In The Big Bang Theory: Herb Garden Germination, physicist Sheldon and his girlfriend Amy decide to do a little research on Dawkins’s meme theory. Amy tells party girl Penny, “Sheldon and I engaged in sexual intercourse. In other news, I’m thinking of starting an herb garden. Mum’s the word. Gotta go.” She and Sheldon are testing a hypothesis that titillating news will spread more virally than a more mundane announcement.
Hint: they’re right.
In their social circle, they can feel pretty confident that sex will interest everyone more than gardening, and sure enough, the false news spreads throughout the group within 24 hours. At your company website, it may not be such an easy call. How can you tell whether details about your new product will be more thrilling to your audience than an upcoming sale or a company-wide controversy?
Facebook Insights has a measure of virality that can give you an idea. As soon as your page gets 30 Likes, you’ll see the Insights overview on your Admin panel:
Click through and you’ll see more information. Specifically, you’ll see your total Likes (the number of people who have clicked on “Like”); the total number of friends of all your fans added together, which constitutes the theoretical number of people who might see your posts if all your fans shared them; the number of people who’ve taken action with any of your posts in the past week; and the Weekly Total Reach, which is the number of people who have seen any of your content during the week, including ads and promoted stories.
You get green up arrows if the numbers are increasing and red down arrows if the numbers have gone down since the previous week. As a rule, you want to see up arrows. You’ll also see a line chart if you like to get a quick visual image of how things are going.
Look below the chart and you’ll see measures of reach, engagement, “talking about this,” and virality for each recent post. Reach and “talking…” are the same as above, while engagement refers to clicks on the post.
Virality measures the percentage of visitors who took an action such as sharing your post. Click on the word at your insights page to sort your posts by virality, with the most viral at the top of the list.

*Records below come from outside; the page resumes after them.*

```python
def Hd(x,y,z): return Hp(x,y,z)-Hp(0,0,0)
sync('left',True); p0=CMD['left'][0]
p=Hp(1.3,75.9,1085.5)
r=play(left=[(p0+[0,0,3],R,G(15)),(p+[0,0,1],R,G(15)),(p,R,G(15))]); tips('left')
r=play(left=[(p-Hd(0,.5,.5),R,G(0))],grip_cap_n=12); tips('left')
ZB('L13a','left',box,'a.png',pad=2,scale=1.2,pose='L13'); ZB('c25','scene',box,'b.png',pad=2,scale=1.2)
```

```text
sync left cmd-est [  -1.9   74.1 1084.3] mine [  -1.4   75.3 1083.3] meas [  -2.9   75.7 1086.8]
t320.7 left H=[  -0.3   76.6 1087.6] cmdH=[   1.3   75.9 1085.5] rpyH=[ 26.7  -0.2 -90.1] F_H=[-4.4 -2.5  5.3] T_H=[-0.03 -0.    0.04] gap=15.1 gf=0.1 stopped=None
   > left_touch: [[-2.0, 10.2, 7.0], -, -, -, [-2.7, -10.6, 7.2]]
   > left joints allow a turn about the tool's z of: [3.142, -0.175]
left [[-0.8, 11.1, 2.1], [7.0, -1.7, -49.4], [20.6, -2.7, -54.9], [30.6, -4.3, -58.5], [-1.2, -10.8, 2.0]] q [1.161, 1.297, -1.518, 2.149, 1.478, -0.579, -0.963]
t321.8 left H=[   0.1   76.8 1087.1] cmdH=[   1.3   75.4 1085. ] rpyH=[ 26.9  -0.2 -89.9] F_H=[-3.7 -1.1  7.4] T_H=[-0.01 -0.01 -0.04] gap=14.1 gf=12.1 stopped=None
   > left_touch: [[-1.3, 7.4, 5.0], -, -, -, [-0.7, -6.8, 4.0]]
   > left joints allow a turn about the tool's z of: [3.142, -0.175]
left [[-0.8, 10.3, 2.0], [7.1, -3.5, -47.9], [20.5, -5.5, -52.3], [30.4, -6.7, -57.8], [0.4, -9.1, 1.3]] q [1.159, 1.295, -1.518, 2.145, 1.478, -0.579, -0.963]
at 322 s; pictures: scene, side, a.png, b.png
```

We mostly see virality levels of 1 to 5%. However, if you have very small numbers of visitors you might have much higher levels — say, if all three of your visitors shared the post, in which case you’d have 100% virality. As always, larger numbers give you more useful data.
If your numbers are large enough, look at the posts that have higher levels of virality. A quick glance at all our pages showed that questions and pictures tend to have higher levels of virality, broadly speaking. Each page, however, shows its own pattern. What’s yours?
Once you know, see if you can align that virality with visits to your website, sales or other conversions, new Likes, or other metrics. If you can, you have good reason to increase the types of posts that had greater virality. Even if they include herb gardening.